Following the 1989 Revolution, Eckstein-Kovács joined the UDMR as a founding member and represented it in the Chamber from 1990 to 1992. From that year until 1996, he was on the Cluj-Napoca city council, after which he was elected to the Senate, also for Cluj County. In January 1999, following the resignation of György Tokay, he was appointed Minister-Delegate for National Minorities in Radu Vasile's cabinet, serving until the cabinet fell that December. He was elected to the Senate again in November 2000, serving until 2008. While there, his priorities included judicial reform and fighting corruption, as well as the environment and human rights. He lost his seat at the 2008 election to the Democratic Liberal (PDL) candidate Şerban Rădulescu. In January 2009, President Traian Băsescu named Eckstein to the newly created post of Presidential adviser for minorities, an office the creation of which the UDMR had called for since 1990. Eckstein was the only member of his party to vote against the President's 2007 impeachment, a position he reversed some months later, during a crisis over the naming of the Justice Minister. In 2011, following the retirement of Béla Markó, he was one of three candidates who ran to become leader of the UDMR, finishing in second place with 22% of the vote and losing to Hunor Kelemen. He resigned his post of adviser that September, citing his opposition to the Roşia Montană Project, an endeavor strongly backed by Băsescu. At the 2012 local election, he ran for mayor of Cluj-Napoca, finishing third with 8.4% of the vote. He resigned from the UDMR in 2018, after the party voted for changes to the penal code proposed by the governing Social Democrats (PSD).

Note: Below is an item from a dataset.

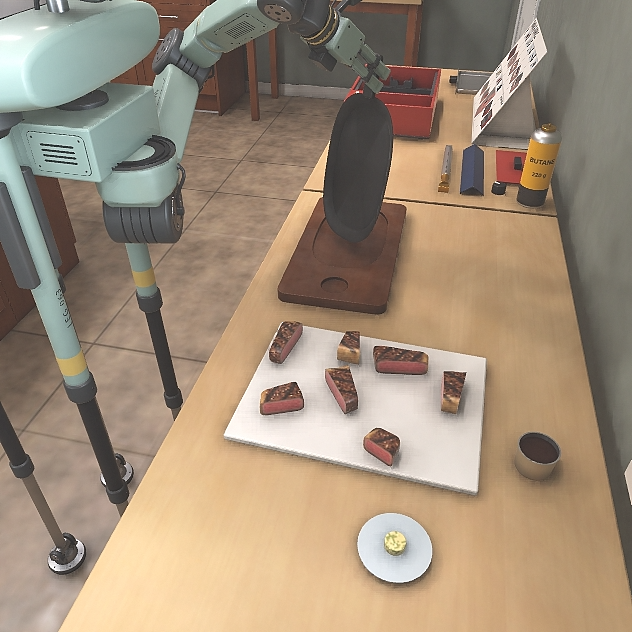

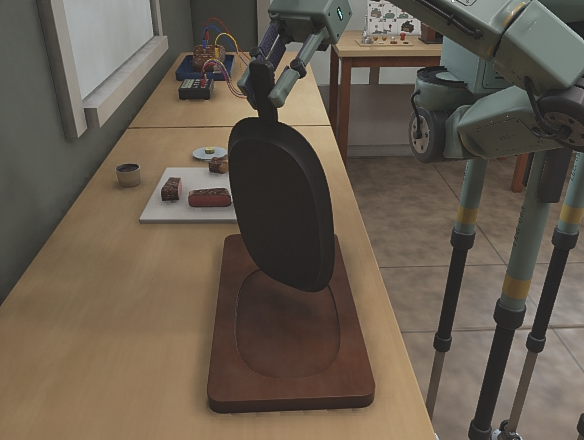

In the Chamber, Eckstein-Kovács was part of the Human Rights, Religious Affairs and Minorities Committee; in his first Senate term, he was on the equivalent committee in that body, as well as on the Judicial Nomination, Discipline, Immunity and Validation Committee. He also sat on that committee from 2000 to 2004 and headed it from 2004 to March 2008, when he resigned as chairman because his UDMR colleagues did not vote for National Integrity Agency legislation as sponsored by the government. He co-authored a number of legislative proposals and is a founding member of several civic associations. Eckstein has sometimes had an uneasy relationship with the rest of his party, for instance accusing it of being Romania's most misogynistic and calling for serious internal reforms. He headed the UDMR's liberal platform. Controversially, his liberal stance extends to advocating registered partnerships allowing unmarried same-sex and opposite-sex couples a number of rights, a step for which he publicly announced his support in February 2008.